Hasil survei pemantauan harga pekan ketiga Mei 2016 oleh Bank Indonesia (BI) menunjukkan inflasi bulanan sebesar 0,19% dan inflasi tahunan 3,3%. Meski tercatat inflasi, angka tersebut tergolong rendah dibandingkan dengan tren inflasi menjelang puasa pada lima tahun sebelumnya.
Berdasarkan data Badan Pusat Statistik (BPS) lima tahun ke belakang, rata-rata laju inflasi menjelang puasa berada di atas 0,5%. Inflasi Juni 2015 0,54%, inflasi Juni 2014 0,43%, inflasi Juni 2013 1,03%, inflasi Juli 2012 0,7%, dan inflasi Juli 2011 0,67%.
Gubernur BI Agus Martowardojo mengatakan, rendahnya inflasi tersebut lantaran tekanan harga untuk komoditas hortikultura seperti cabai, mulai mengalami penurunan. Di sisi lain, harga daging ayam menjelang puasa perlu diperhatikan.
Ekonom menilai inflasi pada bulan kedua kuartal kedua tahun ini perlu diwaspadai. Kepala Ekonom Bank Mandiri Anton Gunawan mengatakan, rendahnya inflasi tersebut merupakan cerminan dari perlambatan ekonom yang masih terjadi pada tahun ini dan bukan dampak dari kebijakan BI.
"Sudah beberapa waktu ini harusnya begitu (inflasi rendah). Harusnya malah lebih rendah lagi itu inflasi dengan kondisi pertumbuhan ini" kata Anton, Senin (30/5).

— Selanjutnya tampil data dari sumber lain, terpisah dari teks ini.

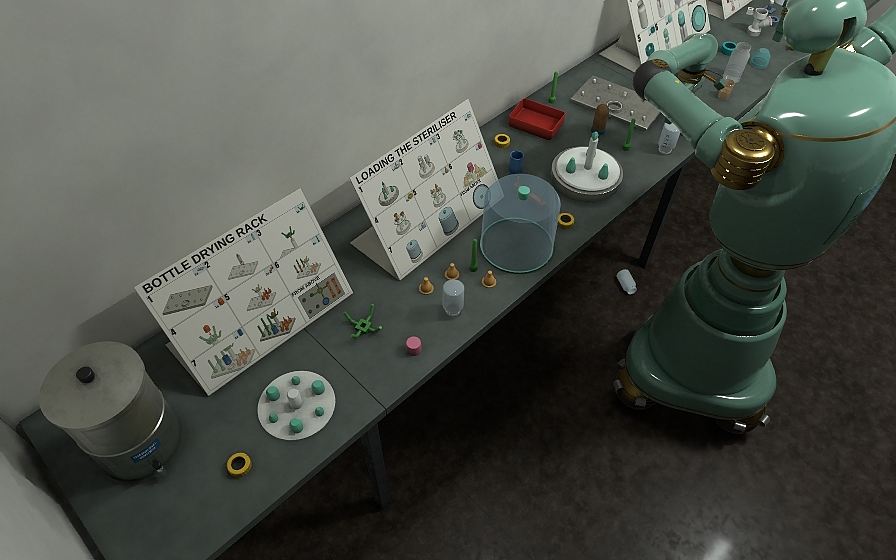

Ekonom Samuel Asset Management Lana Soelistianingsih mengatakan, rendahnya inflasi tersebut merupakan kombinasi dari pergeseran musim panen beras ke bulan April dan Mei, isu pembukaan kran impor oleh pemerintah, dan permintaan konsumen yang melemah.
Melemahnya permintaan tersebut tercermin dari penjualan yang melambat, yaitu penjualan motor bulan April yang masih negatif, penjualan semen juga negatif, dan penjualan ritel yang mengalami petumbuhan lebih lambat dibanding bulan sebelumnya dan dibanding April 2015.

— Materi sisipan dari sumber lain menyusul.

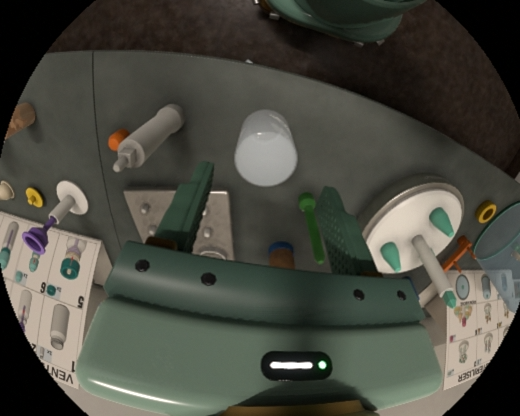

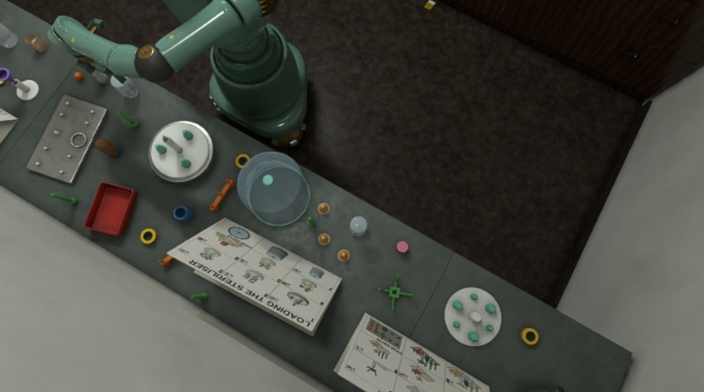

Tak hanya itu, Lana juga melihat ketidakjelasan pencairan gaji ke13 dan 14 berpengaruh secara psikologis terhadap pengeluaran masyarakat. Hal tersebut, membuat masyarakat memilih menahan pengeluarannya sampai ada kejelasan dari pemerintah.
"Ini patut diwaspadai karena bisa jadi pertumbuhan ekonomi kuartal kedua tahun ini tidak sebaik tahun lalu," kata Lana. Lana memproyeksi pertumbuhan konsumsi rumah tangga kuartal kedua tahun ini mencapai 4,98% year on year (YoY).